Главная дама — Екатерина Борченко — воображения не пленила: ни ее Одетта, ни Одиллия не вылетели за рамки актерских штампов. В "белых" актах артистка страдала, сводя бровки домиком, на балу — изображала коварство, стреляя глазками по сторонам. В обеих труднейших вариациях молодая балерина допустила серьезные оплошности. Однако недостатки она вполне искупила в дуэтах — чистыми линиями и красивыми позами, а заодно порадовала эффектно замедленным фуэте с выведенной в сторону и зафиксированной ногой. Этот балеринский трюк едва не запорол любитель быстрых темпов Петер Феранец, но госпожа Борченко дирижера не послушалась. Как, впрочем, и многие артисты, частенько расходившиеся с музыкой.
Главным героем премьеры стал женский кордебалет, а главным открытием — "лебединые" сцены. Подвижный, нервный, ассиметричный рисунок композиций Горского-Мессерера представлял поразительный контраст с привычными шеренгами суровых женщин в пачках, выстроившихся как на плацу с "гусем" над головой (придуманной Агриппиной Вагановой позой с почти распрямленным локтем и отвернутой, как лебединый клюв, кистью). У Горского-Мессерера во время адажио Одетты ее подружки не застывают истуканами, как члены правительства на программной речи премьера, а вникают в подробности судьбоносного романа с типично женским любопытством: перебирают ножками в па-де-бурре, вздыхают арабесками, стыдливо отворачиваются, спрятав голову под нежно округленной рукой. Такая активность кордебалета придала сценам на "озере" обаятельную живость и теплоту, и можно только гадать, каких усилий стоила постановщику эта женская непосредственность.
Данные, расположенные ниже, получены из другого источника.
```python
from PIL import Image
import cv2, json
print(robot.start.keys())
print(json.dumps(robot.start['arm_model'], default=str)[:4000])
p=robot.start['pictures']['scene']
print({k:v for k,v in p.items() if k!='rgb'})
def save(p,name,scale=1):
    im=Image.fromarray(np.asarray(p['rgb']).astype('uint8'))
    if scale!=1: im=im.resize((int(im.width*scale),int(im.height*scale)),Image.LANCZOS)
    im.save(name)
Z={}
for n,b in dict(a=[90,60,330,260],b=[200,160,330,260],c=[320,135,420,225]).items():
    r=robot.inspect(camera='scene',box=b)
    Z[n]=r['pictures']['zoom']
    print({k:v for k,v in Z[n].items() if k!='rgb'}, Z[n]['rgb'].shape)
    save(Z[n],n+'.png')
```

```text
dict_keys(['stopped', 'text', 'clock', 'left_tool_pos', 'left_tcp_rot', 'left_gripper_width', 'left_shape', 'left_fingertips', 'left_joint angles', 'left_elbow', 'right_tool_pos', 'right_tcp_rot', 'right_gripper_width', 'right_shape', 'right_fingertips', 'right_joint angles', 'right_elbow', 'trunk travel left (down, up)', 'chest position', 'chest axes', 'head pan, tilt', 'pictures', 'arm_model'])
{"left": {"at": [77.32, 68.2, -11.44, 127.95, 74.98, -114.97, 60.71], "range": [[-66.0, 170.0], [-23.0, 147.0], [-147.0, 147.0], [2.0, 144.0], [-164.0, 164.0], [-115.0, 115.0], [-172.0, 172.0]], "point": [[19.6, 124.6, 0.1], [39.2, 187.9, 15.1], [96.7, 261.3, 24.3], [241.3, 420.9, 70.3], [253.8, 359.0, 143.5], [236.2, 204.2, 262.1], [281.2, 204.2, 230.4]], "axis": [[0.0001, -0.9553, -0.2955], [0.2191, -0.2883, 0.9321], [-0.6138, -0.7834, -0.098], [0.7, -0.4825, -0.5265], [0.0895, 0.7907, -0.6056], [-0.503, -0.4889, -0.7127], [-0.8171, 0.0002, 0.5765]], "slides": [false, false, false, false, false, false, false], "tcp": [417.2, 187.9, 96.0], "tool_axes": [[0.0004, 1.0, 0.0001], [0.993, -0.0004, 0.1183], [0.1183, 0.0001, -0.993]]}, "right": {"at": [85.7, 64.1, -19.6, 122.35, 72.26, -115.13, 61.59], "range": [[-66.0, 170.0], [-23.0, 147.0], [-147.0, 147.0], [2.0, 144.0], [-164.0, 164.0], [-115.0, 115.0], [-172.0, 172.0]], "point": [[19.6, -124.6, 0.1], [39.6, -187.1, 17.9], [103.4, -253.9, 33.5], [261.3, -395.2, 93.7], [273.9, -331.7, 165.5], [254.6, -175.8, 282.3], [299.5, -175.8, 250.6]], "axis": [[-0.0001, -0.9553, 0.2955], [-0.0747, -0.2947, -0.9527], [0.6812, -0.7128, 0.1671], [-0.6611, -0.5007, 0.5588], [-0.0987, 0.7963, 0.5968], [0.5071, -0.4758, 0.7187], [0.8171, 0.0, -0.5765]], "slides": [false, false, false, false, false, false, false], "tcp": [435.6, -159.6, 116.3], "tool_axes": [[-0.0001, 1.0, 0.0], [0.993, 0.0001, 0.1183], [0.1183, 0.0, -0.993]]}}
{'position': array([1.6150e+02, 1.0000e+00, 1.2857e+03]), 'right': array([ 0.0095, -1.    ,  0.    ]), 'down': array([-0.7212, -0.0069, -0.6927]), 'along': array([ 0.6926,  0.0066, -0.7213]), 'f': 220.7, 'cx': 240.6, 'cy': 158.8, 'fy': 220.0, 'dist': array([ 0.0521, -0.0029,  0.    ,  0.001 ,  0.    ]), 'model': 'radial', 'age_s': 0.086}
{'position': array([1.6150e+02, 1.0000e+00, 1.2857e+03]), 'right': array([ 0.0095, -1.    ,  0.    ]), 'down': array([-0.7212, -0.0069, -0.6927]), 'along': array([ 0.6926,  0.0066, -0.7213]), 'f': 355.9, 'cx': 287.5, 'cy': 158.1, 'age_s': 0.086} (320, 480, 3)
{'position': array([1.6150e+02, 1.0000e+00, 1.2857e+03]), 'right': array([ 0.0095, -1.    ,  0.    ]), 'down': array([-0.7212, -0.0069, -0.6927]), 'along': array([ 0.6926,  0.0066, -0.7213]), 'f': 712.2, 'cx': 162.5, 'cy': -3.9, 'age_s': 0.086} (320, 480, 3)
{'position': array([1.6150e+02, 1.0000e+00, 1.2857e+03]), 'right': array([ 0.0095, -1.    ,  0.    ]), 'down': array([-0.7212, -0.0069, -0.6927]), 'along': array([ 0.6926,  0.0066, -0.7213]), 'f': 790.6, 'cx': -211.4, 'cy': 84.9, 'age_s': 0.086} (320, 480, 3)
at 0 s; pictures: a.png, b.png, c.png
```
Собственно, и весь балет — стройный, логичный, динамичный — выглядит не по возрасту жизнерадостным и юным. Ничего лишнего, ничего избыточного или претенциозного: мастерская режиссура непринужденно выводит действие к оптимистичному финалу; и умилительно архаичные корчи Злого Гения на авансцене лишь добавляют долю иронии бесхитростной победе добра над злом. Замечательные танцы Горского не теряют своего сказочного великолепия даже в несовершенном исполнении — ученическая скованность солистов кажется вполне преодолимым препятствием. Ведь главное сделано: замечательный московский балет реинкарнирован, а уж воспитать его и довести до ума — дело приемных родителей.